The Catcher in the Rye,  J. D. Salinger.

Holden Caulfield at 16 is as wise a teenage character I’ve read – he pretty much did it all – yet he embodied the boy-ish naivety needed to make him appealing as a narrator. The setting and voice in the novel was an influence on my for all of my 20’s. Like Yann Martel’s “Pi” Patel (Life of Pi), Holden has left an indelible mark in my mind; it felt as though he was, for a period, a friend of mine… And believe me, I’d much rather have him as a friend than Bukowski’s Henry Chinaski (Ham on Rye).

The Diary of a Young Girl, Anne Frank.

I read this in school and several times since.  It showed me that no matter how alone you feel, you are never really alone.  The ideas I interpreted as ‘speaking to friends in a time of crisis’, and ‘who’s to say that when people die every bit of them has to go’, sparked my storytelling bug.  ALONE: Chasers, my sixth novel, was a response to Diary and others mentioned here: a story of survival and a broader discussion about today’s lack of understanding and empathy.  I owe it all to that beautiful girl, Anne                                                              Frank.

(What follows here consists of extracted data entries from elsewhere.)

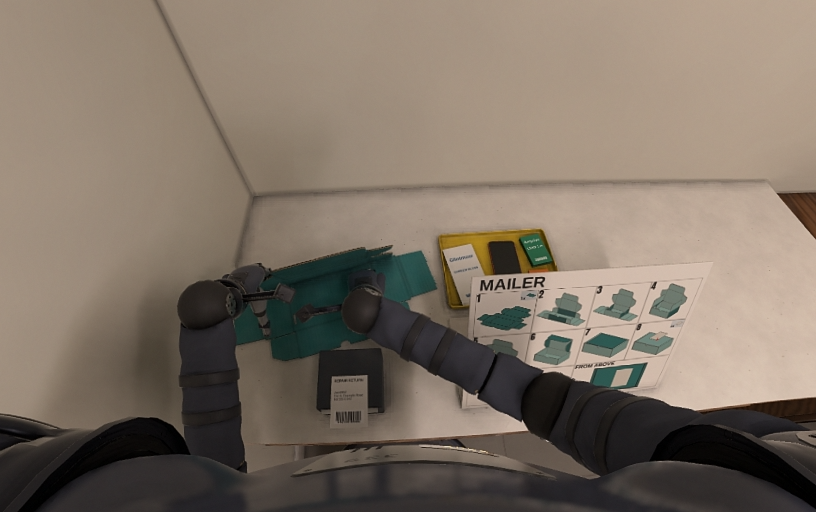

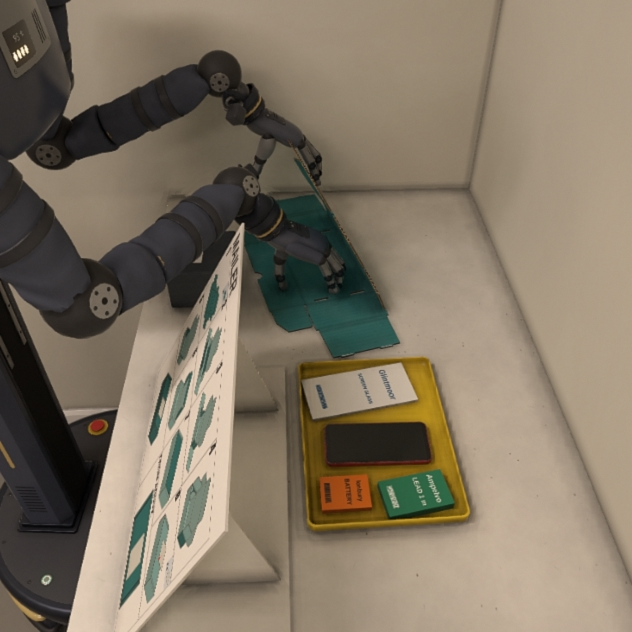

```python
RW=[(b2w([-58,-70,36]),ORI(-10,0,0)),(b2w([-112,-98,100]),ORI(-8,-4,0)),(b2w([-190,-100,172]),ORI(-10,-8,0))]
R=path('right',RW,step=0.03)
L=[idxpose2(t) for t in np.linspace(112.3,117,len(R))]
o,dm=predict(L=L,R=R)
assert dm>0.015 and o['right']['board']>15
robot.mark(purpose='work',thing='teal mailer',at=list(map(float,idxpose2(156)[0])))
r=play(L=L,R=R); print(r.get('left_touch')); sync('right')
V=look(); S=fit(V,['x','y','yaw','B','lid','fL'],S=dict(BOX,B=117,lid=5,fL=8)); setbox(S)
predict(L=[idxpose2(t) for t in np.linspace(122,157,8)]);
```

So, Book 3, QUARANTINE, is out this October. Before that, September sees the first in a new 13-book YA series titled THE LAST THIRTEEN, which is being published simultaneously around the world by Scholastic.  Book 2 then appears in December, when we’ll also see my 6th adult thriller, THE SPY, published by Hachette, and then 2014 sees the 11 remaining of the THIRTEEN series published, eg monthly from Feb.  And another adult thriller sometime 2014 too.

I love being busy as a writer — it suits me. It’s interesting, always living/being so near the conception and release of a project, not knowing how each is going to go.  To me it’s better being in that situation than where it’s always about the next thing and then not having anything in development.  And it’s been a good run since 2006 — with 25 books contracted, life’s good… but I steel myself that the music might stop some day.  I’ll always write, but will the publishers still be there?  Well, if they’re not, I’m sure we’ll figure something out, because readers will always be there, no matter what the mode of publication and production.  We write in interesting days…

Which reminds me — back to it.

One Comment:

  1. James, I always enjoy hearing how authors get an idea for a book – and then how they carry it through. I’m plotting a new YA novel now and also re-reading my fave books as a teen, and my own diaries from that time in my life. Reading them now as an author – I truly see the YA voice shining through and it’s as if I am reading another kid’s account, not mine.

    Thanks for sharing the novels that affected you and stayed with you. Anne Frank was also a book that had a huge affect on me as a teen, and one I re-read as well. The Little House series is another one as it encompasses one family’s travels through three eras in America: pre-frontier, pioneer, and the settling of America. I think this pretty amazing to have been a part of such tremendous change in a country.